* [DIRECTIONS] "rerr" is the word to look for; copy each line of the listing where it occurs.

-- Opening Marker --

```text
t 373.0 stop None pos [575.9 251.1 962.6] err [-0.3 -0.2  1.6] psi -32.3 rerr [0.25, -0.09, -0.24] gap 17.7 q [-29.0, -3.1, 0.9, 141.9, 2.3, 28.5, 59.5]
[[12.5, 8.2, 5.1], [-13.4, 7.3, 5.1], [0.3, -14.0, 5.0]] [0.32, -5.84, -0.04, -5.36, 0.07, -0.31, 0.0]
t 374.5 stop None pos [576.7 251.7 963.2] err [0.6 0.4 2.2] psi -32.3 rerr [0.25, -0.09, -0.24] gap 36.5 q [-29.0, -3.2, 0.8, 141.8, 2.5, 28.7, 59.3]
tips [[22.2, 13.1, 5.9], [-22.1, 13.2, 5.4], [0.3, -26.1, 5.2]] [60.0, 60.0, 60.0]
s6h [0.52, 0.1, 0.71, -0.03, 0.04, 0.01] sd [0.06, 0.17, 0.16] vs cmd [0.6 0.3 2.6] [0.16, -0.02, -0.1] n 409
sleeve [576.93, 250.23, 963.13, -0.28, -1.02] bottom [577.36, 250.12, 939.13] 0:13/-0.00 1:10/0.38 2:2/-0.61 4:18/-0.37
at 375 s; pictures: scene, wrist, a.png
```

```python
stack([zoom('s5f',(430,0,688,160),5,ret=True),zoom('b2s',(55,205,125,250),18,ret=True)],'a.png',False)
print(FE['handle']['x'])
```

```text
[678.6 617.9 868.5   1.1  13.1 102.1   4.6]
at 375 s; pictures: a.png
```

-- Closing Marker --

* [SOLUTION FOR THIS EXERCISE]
t 373.0 stop None pos [575.9 251.1 962.6] err [-0.3 -0.2  1.6] psi -32.3 rerr [0.25, -0.09, -0.24] gap 17.7 q [-29.0, -3.1, 0.9, 141.9, 2.3, 28.5, 59.5]
t 374.5 stop None pos [576.7 251.7 963.2] err [0.6 0.4 2.2] psi -32.3 rerr [0.25, -0.09, -0.24] gap 36.5 q [-29.0, -3.2, 0.8, 141.8, 2.5, 28.7, 59.3]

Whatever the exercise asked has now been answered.